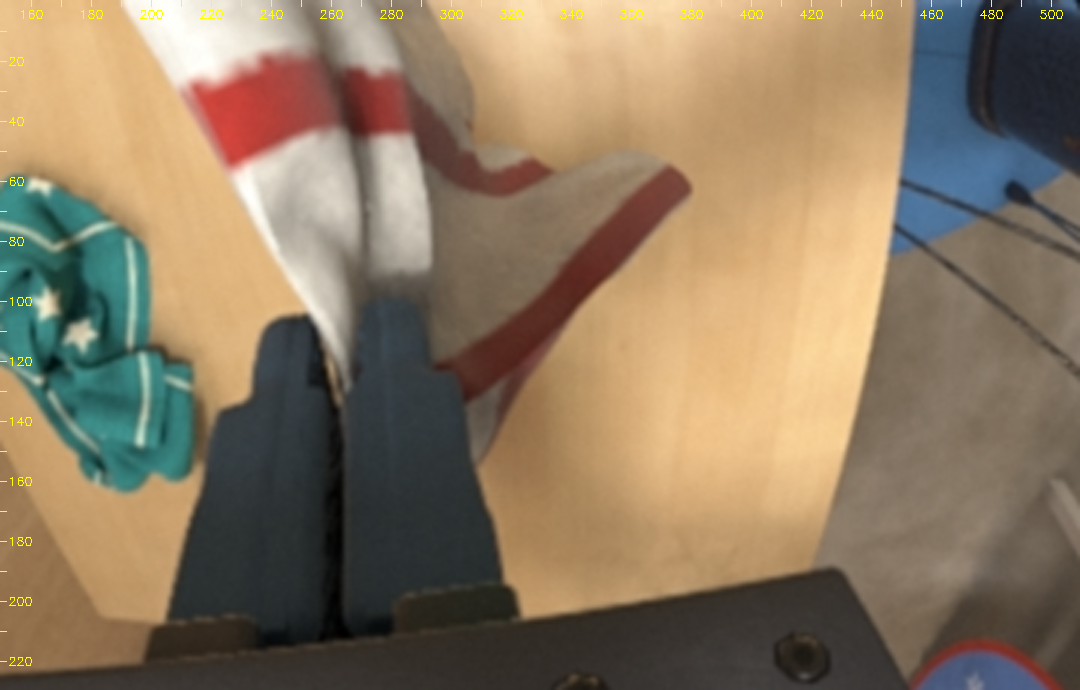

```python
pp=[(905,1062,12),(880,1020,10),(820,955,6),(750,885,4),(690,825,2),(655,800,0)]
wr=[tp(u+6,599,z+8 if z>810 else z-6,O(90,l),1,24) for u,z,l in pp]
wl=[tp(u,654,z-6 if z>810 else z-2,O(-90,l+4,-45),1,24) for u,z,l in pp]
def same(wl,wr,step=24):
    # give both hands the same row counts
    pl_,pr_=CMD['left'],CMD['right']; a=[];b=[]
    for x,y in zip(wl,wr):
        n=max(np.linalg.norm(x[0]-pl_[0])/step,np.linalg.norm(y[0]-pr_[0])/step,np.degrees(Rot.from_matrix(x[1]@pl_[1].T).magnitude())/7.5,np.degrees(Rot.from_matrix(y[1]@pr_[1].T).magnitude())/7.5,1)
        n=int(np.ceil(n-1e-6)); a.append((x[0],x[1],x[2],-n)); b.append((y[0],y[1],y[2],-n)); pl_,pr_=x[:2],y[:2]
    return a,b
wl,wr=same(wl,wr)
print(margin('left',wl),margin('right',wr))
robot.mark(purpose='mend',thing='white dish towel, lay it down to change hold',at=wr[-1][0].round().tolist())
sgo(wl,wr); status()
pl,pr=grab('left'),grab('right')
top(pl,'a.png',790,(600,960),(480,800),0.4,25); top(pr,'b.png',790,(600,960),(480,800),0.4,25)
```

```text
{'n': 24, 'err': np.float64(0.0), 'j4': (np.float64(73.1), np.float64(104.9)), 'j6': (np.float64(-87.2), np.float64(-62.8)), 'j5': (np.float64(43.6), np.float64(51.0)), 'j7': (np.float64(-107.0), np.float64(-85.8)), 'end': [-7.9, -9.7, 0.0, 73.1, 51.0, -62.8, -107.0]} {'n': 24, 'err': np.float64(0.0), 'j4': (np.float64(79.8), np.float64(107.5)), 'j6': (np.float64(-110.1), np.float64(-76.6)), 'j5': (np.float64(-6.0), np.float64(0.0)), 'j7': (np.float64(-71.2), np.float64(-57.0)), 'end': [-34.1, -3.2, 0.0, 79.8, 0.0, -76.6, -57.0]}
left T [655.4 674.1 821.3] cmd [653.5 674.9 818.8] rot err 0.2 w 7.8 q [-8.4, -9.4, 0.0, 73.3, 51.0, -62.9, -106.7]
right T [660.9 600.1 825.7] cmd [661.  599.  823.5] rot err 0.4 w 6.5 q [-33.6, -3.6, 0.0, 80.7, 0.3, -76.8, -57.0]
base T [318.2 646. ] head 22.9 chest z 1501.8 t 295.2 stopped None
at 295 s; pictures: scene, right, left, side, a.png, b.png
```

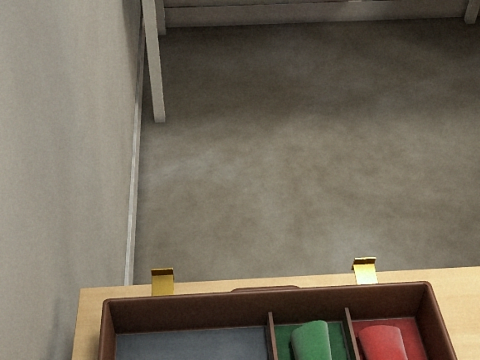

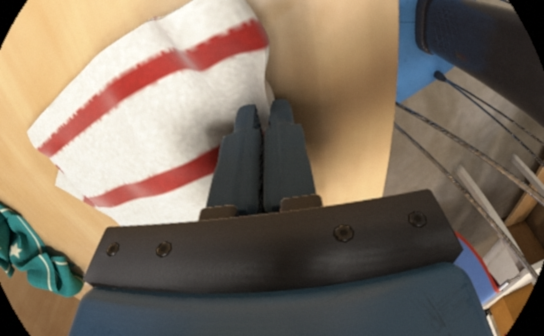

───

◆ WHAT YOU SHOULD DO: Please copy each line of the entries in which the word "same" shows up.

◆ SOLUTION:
def same(wl,wr,step=24):
    # give both hands the same row counts
wl,wr=same(wl,wr)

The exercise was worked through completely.